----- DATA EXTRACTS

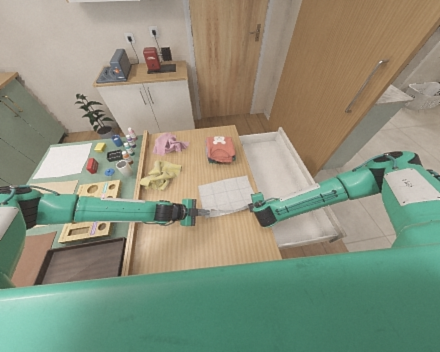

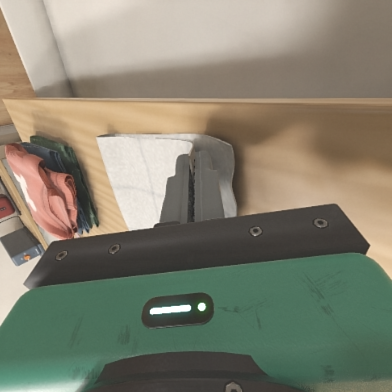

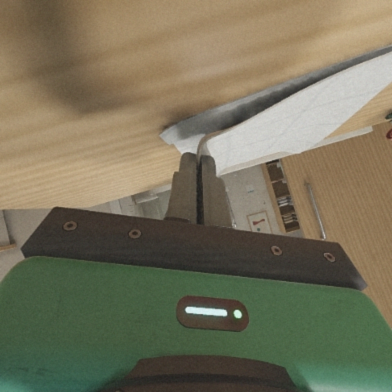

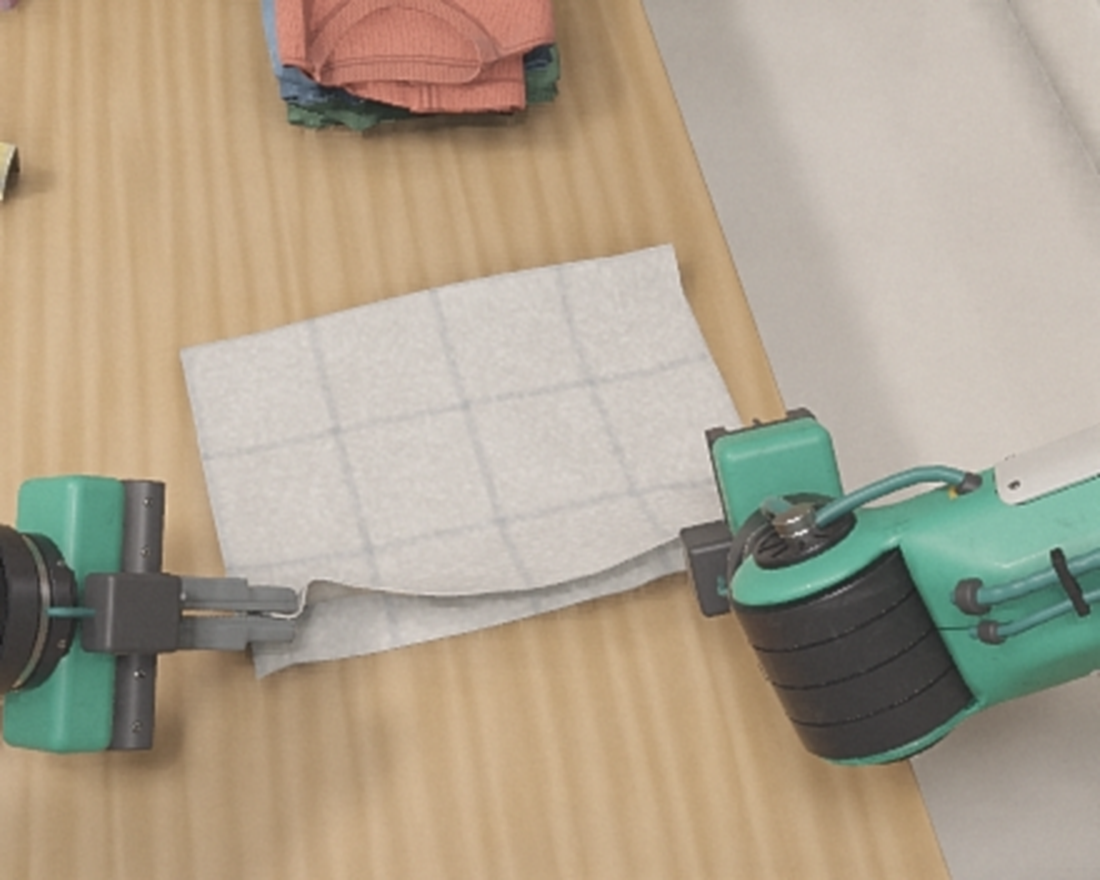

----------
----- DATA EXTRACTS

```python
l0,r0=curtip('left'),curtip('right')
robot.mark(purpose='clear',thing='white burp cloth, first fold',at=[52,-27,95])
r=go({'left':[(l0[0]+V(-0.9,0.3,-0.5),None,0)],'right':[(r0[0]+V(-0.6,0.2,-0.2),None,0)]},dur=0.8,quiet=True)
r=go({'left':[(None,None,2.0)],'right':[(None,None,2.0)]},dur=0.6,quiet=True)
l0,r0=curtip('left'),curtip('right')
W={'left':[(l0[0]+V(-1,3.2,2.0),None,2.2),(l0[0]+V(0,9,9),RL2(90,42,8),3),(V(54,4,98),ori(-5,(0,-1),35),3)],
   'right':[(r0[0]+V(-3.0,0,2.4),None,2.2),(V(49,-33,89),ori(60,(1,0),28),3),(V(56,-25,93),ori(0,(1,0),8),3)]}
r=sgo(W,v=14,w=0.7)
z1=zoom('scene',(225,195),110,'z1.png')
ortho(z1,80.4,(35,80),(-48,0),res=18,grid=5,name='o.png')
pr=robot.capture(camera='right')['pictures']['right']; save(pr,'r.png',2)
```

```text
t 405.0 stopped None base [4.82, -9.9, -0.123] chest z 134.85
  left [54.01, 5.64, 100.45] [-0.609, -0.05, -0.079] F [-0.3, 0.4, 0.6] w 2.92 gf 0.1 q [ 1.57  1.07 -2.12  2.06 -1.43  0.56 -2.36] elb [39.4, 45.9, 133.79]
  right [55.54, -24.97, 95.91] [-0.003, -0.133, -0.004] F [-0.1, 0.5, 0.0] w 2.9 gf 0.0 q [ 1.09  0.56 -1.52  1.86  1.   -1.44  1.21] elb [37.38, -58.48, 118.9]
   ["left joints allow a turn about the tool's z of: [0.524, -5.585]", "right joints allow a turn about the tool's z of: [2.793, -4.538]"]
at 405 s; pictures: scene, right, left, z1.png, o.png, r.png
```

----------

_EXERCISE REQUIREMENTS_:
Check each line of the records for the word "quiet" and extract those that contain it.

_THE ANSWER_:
r=go({'left':[(l0[0]+V(-0.9,0.3,-0.5),None,0)],'right':[(r0[0]+V(-0.6,0.2,-0.2),None,0)]},dur=0.8,quiet=True)
r=go({'left':[(None,None,2.0)],'right':[(None,None,2.0)]},dur=0.6,quiet=True)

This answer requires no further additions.